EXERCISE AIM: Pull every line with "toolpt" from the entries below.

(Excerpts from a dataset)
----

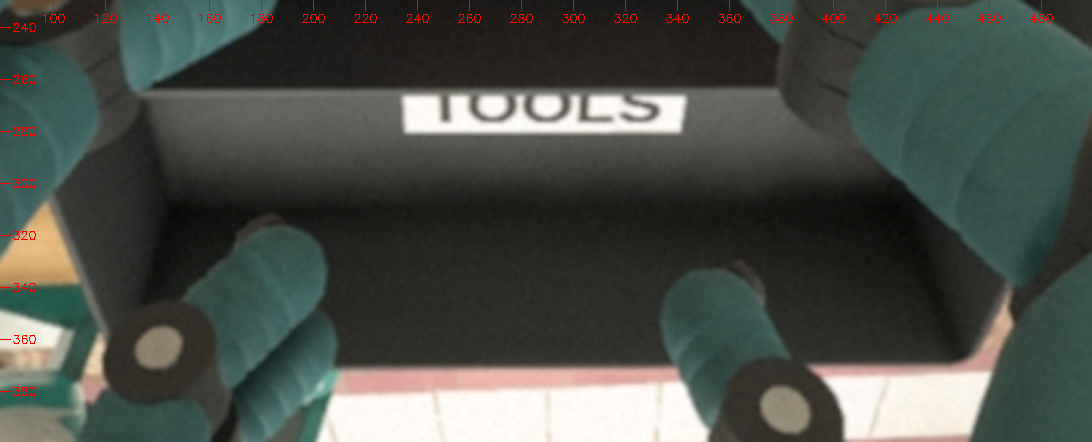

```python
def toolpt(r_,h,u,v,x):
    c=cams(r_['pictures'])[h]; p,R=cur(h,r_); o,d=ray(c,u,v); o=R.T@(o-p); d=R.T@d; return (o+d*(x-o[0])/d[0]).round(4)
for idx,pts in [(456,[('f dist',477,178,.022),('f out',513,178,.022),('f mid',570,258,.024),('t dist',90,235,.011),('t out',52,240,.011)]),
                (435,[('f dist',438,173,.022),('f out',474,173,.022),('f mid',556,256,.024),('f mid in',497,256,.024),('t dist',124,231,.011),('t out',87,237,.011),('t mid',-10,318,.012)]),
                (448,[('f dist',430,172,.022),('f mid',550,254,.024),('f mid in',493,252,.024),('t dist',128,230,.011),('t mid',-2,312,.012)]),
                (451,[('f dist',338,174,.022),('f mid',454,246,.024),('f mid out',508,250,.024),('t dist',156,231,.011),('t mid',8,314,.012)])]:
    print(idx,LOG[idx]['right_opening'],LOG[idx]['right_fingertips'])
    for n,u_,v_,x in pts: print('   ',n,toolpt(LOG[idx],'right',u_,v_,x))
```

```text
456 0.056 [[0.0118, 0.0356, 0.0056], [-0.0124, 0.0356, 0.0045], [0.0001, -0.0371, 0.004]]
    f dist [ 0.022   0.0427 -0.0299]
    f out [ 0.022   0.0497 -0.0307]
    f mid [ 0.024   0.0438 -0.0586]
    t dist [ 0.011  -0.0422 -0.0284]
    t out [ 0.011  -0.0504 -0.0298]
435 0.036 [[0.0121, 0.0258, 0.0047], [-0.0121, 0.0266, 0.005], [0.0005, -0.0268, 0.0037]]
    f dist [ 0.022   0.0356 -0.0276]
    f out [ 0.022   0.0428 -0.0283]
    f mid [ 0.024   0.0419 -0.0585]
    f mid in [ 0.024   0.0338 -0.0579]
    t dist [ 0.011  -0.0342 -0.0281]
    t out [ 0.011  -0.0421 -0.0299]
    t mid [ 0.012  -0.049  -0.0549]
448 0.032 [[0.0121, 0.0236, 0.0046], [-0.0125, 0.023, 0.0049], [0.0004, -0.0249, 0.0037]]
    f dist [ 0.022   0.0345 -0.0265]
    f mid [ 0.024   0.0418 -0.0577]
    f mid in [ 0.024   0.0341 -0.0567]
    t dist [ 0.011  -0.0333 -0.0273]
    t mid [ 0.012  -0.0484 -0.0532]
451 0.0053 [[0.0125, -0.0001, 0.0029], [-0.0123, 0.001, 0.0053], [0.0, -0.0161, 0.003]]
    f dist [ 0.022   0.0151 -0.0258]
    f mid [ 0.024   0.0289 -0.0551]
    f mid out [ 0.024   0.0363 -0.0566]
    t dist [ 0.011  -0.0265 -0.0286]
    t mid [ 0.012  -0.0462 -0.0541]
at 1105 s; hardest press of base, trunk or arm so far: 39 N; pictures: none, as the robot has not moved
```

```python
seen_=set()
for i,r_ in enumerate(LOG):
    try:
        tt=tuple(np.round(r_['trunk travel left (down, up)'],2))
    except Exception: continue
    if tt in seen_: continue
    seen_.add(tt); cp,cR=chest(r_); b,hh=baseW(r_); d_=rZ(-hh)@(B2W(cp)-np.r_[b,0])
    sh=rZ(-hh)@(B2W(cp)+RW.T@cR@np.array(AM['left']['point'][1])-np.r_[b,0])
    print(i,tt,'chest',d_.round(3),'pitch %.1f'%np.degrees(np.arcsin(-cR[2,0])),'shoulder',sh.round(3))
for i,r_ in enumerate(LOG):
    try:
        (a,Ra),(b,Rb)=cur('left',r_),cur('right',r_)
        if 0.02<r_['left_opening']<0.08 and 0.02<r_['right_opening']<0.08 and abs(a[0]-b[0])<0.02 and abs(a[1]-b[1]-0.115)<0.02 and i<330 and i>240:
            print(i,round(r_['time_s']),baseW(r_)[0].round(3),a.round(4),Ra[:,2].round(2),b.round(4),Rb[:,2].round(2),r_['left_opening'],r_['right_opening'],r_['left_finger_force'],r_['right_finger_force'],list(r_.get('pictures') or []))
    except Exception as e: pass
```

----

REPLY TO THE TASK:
def toolpt(r_,h,u,v,x):
    for n,u_,v_,x in pts: print('   ',n,toolpt(LOG[idx],'right',u_,v_,x))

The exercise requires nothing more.